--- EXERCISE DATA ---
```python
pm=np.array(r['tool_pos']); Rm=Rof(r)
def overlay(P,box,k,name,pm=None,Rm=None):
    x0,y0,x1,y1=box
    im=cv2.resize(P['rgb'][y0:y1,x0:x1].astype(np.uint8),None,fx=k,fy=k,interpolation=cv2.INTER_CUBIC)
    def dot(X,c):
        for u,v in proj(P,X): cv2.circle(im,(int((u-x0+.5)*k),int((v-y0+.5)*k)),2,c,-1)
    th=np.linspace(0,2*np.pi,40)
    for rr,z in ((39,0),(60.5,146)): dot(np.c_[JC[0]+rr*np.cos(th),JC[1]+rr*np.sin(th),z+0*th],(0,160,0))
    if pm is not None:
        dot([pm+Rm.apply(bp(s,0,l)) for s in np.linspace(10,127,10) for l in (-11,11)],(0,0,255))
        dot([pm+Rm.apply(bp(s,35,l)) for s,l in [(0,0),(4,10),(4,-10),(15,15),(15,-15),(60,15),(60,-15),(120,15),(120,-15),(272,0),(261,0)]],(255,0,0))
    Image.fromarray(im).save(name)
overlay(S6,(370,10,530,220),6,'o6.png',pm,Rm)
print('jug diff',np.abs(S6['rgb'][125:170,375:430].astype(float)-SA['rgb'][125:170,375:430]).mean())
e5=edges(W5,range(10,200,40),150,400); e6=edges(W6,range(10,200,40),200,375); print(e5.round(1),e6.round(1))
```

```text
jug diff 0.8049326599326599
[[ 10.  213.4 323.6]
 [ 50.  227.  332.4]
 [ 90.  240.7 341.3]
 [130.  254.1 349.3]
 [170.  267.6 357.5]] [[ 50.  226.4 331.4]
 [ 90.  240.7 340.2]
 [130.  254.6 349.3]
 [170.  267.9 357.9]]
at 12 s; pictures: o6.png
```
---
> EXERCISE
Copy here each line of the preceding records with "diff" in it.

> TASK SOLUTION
print('jug diff',np.abs(S6['rgb'][125:170,375:430].astype(float)-SA['rgb'][125:170,375:430]).mean())
jug diff 0.8049326599326599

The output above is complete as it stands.